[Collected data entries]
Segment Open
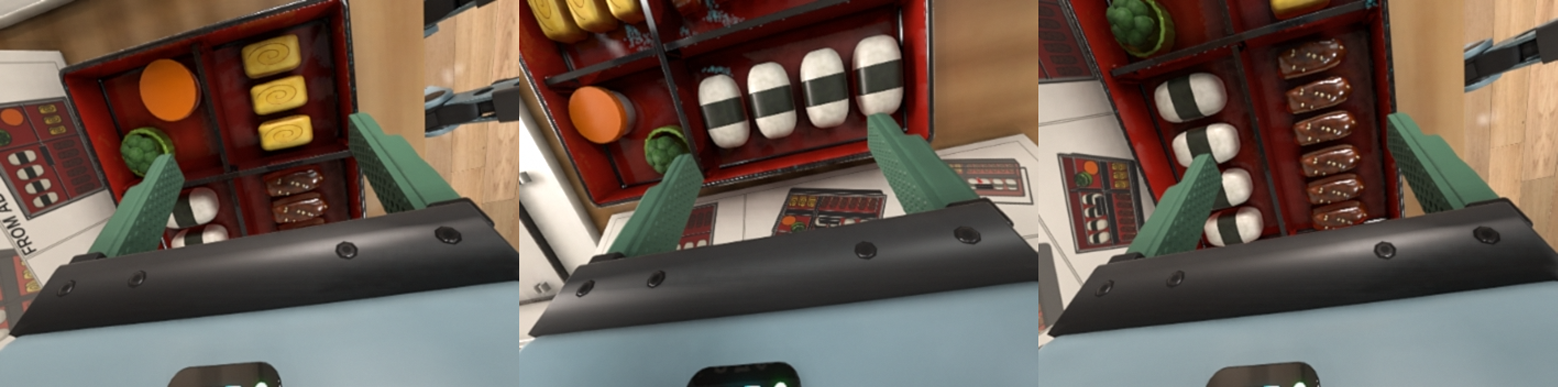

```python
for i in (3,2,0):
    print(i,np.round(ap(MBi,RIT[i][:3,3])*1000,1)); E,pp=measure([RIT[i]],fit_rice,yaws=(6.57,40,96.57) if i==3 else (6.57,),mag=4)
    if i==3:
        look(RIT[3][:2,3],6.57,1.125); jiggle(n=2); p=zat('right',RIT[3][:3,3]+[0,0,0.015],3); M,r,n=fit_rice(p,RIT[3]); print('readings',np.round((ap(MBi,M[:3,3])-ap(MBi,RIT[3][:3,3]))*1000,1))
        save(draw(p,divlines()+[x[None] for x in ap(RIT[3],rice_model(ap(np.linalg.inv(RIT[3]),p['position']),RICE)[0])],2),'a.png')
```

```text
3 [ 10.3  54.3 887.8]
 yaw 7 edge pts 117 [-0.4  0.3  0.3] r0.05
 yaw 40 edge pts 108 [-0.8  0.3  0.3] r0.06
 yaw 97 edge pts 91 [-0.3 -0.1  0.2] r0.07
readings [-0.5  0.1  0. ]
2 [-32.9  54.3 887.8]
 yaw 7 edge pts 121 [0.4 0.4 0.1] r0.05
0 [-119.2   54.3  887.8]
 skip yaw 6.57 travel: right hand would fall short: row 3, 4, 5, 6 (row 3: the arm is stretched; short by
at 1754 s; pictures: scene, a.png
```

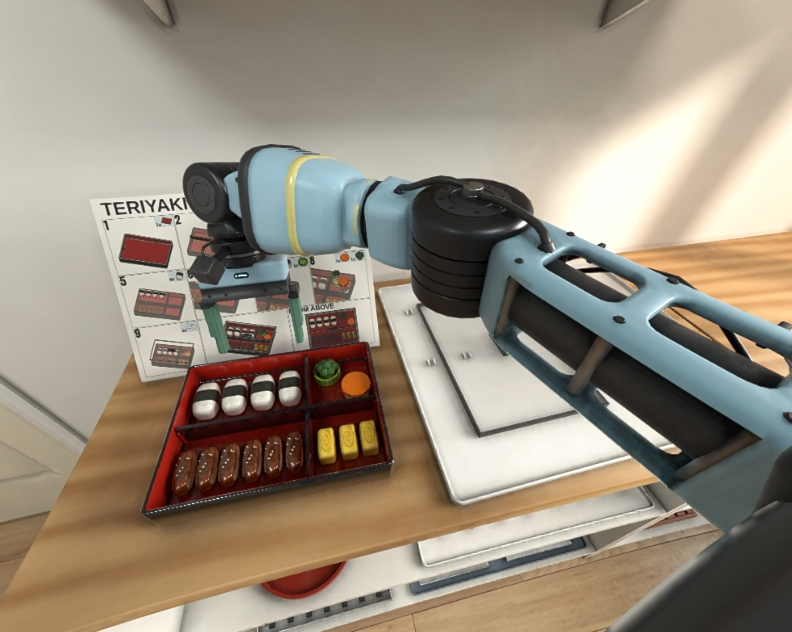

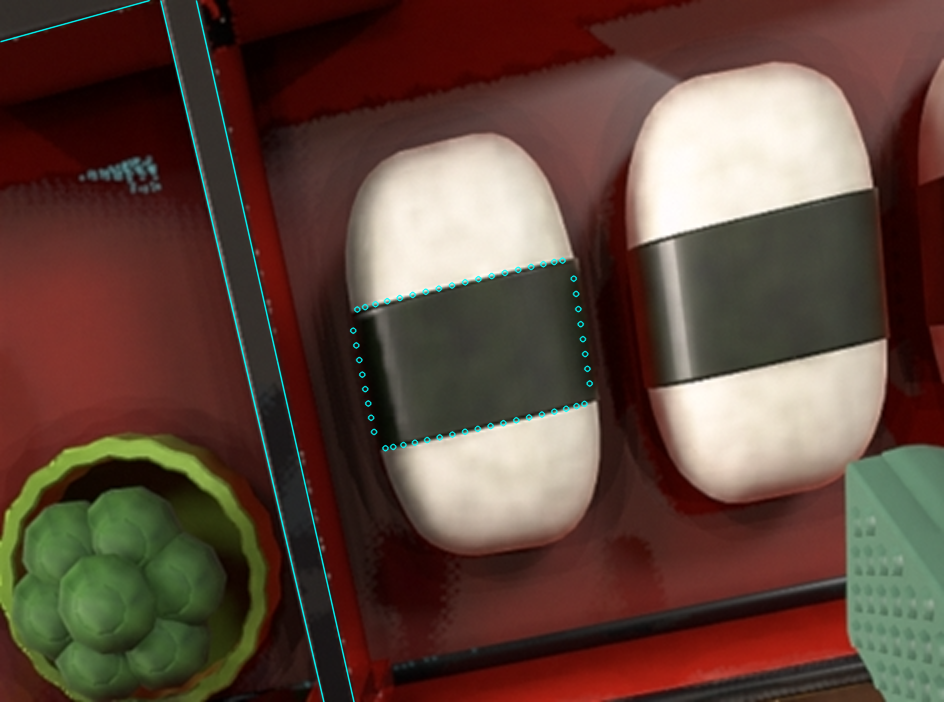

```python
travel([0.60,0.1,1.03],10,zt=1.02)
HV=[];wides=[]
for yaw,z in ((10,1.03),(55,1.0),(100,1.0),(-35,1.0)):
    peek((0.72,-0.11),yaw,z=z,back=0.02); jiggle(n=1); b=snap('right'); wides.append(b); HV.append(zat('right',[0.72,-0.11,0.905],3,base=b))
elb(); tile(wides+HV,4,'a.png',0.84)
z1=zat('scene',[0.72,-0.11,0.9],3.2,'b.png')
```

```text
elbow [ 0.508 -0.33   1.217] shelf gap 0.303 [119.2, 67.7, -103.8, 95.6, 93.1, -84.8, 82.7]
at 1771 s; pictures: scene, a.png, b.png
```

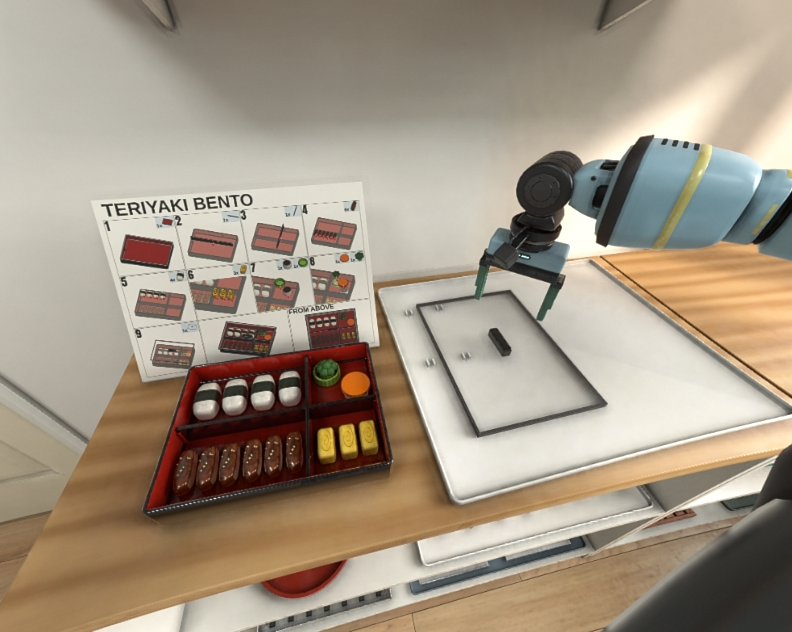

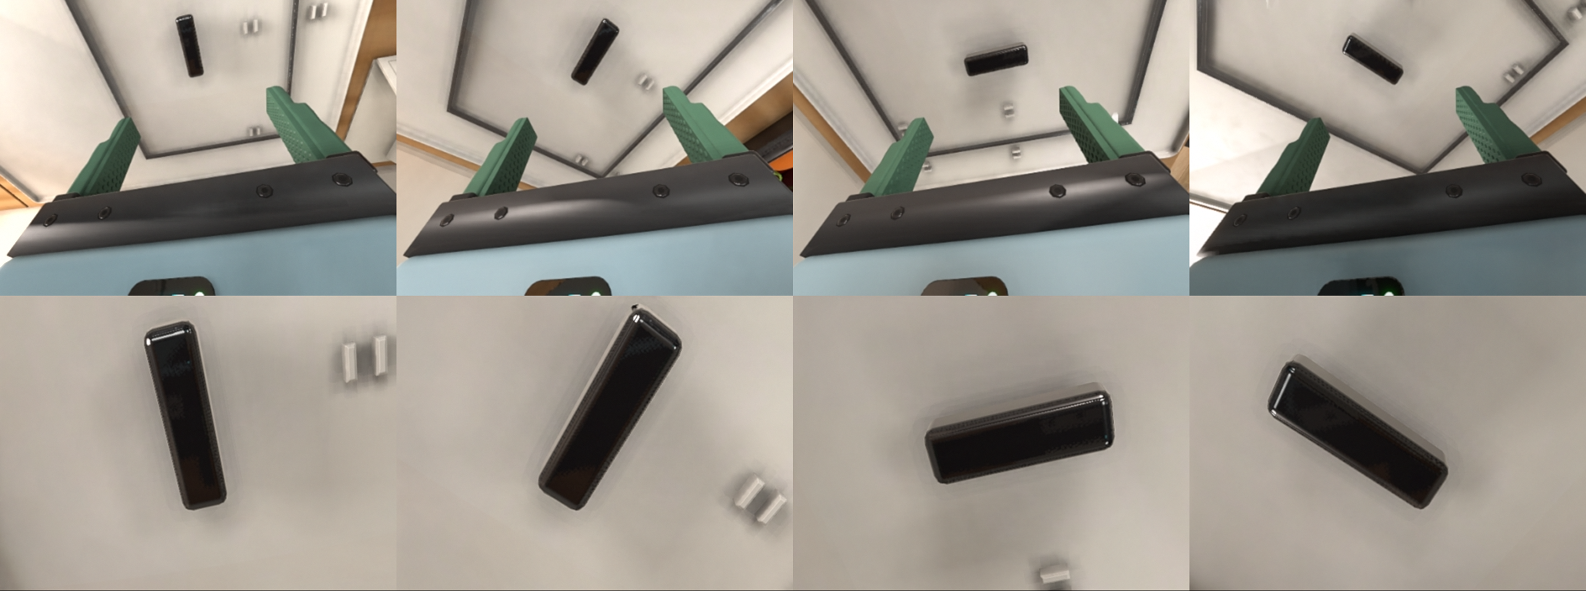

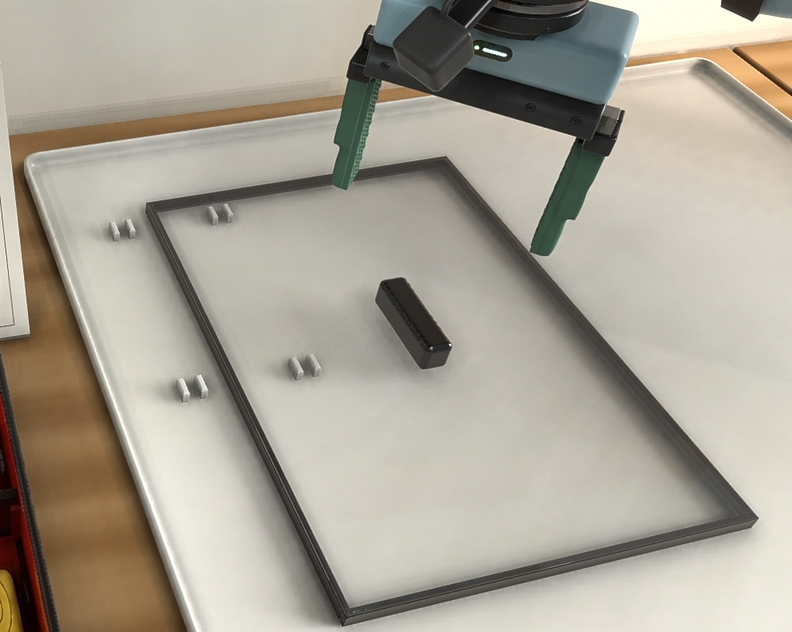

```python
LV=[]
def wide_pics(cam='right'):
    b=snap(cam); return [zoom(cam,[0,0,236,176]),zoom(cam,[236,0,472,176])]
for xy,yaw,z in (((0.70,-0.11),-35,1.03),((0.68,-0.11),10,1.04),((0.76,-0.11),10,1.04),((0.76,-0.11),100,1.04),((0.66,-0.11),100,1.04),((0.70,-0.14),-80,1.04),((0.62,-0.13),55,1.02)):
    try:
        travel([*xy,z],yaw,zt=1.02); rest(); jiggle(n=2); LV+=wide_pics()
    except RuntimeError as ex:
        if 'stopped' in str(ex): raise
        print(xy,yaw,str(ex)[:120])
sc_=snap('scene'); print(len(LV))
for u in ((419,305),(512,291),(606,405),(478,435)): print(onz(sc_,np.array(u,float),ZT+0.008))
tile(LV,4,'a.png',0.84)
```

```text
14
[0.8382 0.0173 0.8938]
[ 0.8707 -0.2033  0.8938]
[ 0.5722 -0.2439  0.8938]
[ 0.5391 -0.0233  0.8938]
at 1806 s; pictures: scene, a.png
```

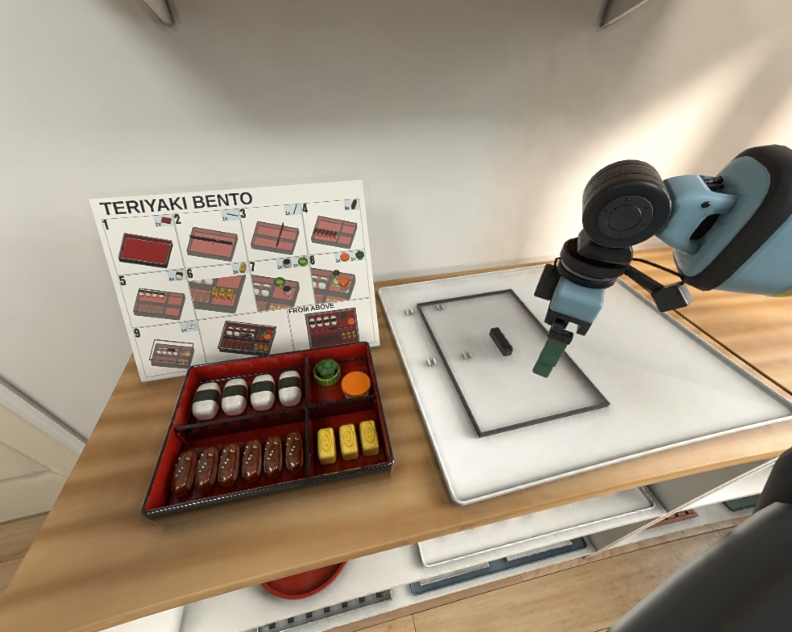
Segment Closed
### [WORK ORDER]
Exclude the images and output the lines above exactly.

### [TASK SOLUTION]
```python
for i in (3,2,0):
    print(i,np.round(ap(MBi,RIT[i][:3,3])*1000,1)); E,pp=measure([RIT[i]],fit_rice,yaws=(6.57,40,96.57) if i==3 else (6.57,),mag=4)
    if i==3:
        look(RIT[3][:2,3],6.57,1.125); jiggle(n=2); p=zat('right',RIT[3][:3,3]+[0,0,0.015],3); M,r,n=fit_rice(p,RIT[3]); print('readings',np.round((ap(MBi,M[:3,3])-ap(MBi,RIT[3][:3,3]))*1000,1))
        save(draw(p,divlines()+[x[None] for x in ap(RIT[3],rice_model(ap(np.linalg.inv(RIT[3]),p['position']),RICE)[0])],2),'a.png')
```

```text
3 [ 10.3  54.3 887.8]
 yaw 7 edge pts 117 [-0.4  0.3  0.3] r0.05
 yaw 40 edge pts 108 [-0.8  0.3  0.3] r0.06
 yaw 97 edge pts 91 [-0.3 -0.1  0.2] r0.07
readings [-0.5  0.1  0. ]
2 [-32.9  54.3 887.8]
 yaw 7 edge pts 121 [0.4 0.4 0.1] r0.05
0 [-119.2   54.3  887.8]
 skip yaw 6.57 travel: right hand would fall short: row 3, 4, 5, 6 (row 3: the arm is stretched; short by
at 1754 s; pictures: scene, a.png
```



```python
travel([0.60,0.1,1.03],10,zt=1.02)
HV=[];wides=[]
for yaw,z in ((10,1.03),(55,1.0),(100,1.0),(-35,1.0)):
    peek((0.72,-0.11),yaw,z=z,back=0.02); jiggle(n=1); b=snap('right'); wides.append(b); HV.append(zat('right',[0.72,-0.11,0.905],3,base=b))
elb(); tile(wides+HV,4,'a.png',0.84)
z1=zat('scene',[0.72,-0.11,0.9],3.2,'b.png')
```

```text
elbow [ 0.508 -0.33   1.217] shelf gap 0.303 [119.2, 67.7, -103.8, 95.6, 93.1, -84.8, 82.7]
at 1771 s; pictures: scene, a.png, b.png
```




```python
LV=[]
def wide_pics(cam='right'):
    b=snap(cam); return [zoom(cam,[0,0,236,176]),zoom(cam,[236,0,472,176])]
for xy,yaw,z in (((0.70,-0.11),-35,1.03),((0.68,-0.11),10,1.04),((0.76,-0.11),10,1.04),((0.76,-0.11),100,1.04),((0.66,-0.11),100,1.04),((0.70,-0.14),-80,1.04),((0.62,-0.13),55,1.02)):
    try:
        travel([*xy,z],yaw,zt=1.02); rest(); jiggle(n=2); LV+=wide_pics()
    except RuntimeError as ex:
        if 'stopped' in str(ex): raise
        print(xy,yaw,str(ex)[:120])
sc_=snap('scene'); print(len(LV))
for u in ((419,305),(512,291),(606,405),(478,435)): print(onz(sc_,np.array(u,float),ZT+0.008))
tile(LV,4,'a.png',0.84)
```

```text
14
[0.8382 0.0173 0.8938]
[ 0.8707 -0.2033  0.8938]
[ 0.5722 -0.2439  0.8938]
[ 0.5391 -0.0233  0.8938]
at 1806 s; pictures: scene, a.png
```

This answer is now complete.